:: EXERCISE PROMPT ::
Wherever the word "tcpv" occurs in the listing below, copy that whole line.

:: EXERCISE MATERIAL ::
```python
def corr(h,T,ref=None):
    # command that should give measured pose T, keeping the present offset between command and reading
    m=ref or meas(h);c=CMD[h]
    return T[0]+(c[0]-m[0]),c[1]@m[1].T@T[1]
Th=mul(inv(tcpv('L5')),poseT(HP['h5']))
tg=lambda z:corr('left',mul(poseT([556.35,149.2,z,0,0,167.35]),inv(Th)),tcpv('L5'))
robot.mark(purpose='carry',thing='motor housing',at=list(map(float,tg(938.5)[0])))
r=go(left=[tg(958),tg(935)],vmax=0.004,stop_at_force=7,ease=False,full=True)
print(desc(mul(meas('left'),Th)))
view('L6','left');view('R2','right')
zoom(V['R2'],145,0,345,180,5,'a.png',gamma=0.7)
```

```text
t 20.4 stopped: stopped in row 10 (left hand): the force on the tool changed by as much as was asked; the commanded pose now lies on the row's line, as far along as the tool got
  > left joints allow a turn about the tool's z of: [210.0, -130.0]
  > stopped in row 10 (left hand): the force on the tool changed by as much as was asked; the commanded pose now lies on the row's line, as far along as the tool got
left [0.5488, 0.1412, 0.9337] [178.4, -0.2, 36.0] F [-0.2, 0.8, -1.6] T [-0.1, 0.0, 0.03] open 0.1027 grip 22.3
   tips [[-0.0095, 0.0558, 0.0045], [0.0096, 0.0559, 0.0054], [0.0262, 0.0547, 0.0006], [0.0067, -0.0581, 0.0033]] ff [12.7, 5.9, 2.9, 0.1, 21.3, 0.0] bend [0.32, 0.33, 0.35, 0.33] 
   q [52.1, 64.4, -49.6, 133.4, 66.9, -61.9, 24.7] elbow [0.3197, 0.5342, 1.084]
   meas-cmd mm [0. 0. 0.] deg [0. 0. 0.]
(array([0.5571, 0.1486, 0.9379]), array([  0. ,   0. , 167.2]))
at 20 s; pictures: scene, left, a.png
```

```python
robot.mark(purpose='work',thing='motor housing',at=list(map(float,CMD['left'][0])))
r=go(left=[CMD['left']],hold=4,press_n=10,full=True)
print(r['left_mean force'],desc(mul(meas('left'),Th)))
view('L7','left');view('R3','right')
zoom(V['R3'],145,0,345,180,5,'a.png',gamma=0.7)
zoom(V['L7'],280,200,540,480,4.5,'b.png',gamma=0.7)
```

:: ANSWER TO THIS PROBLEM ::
Th=mul(inv(tcpv('L5')),poseT(HP['h5']))
tg=lambda z:corr('left',mul(poseT([556.35,149.2,z,0,0,167.35]),inv(Th)),tcpv('L5'))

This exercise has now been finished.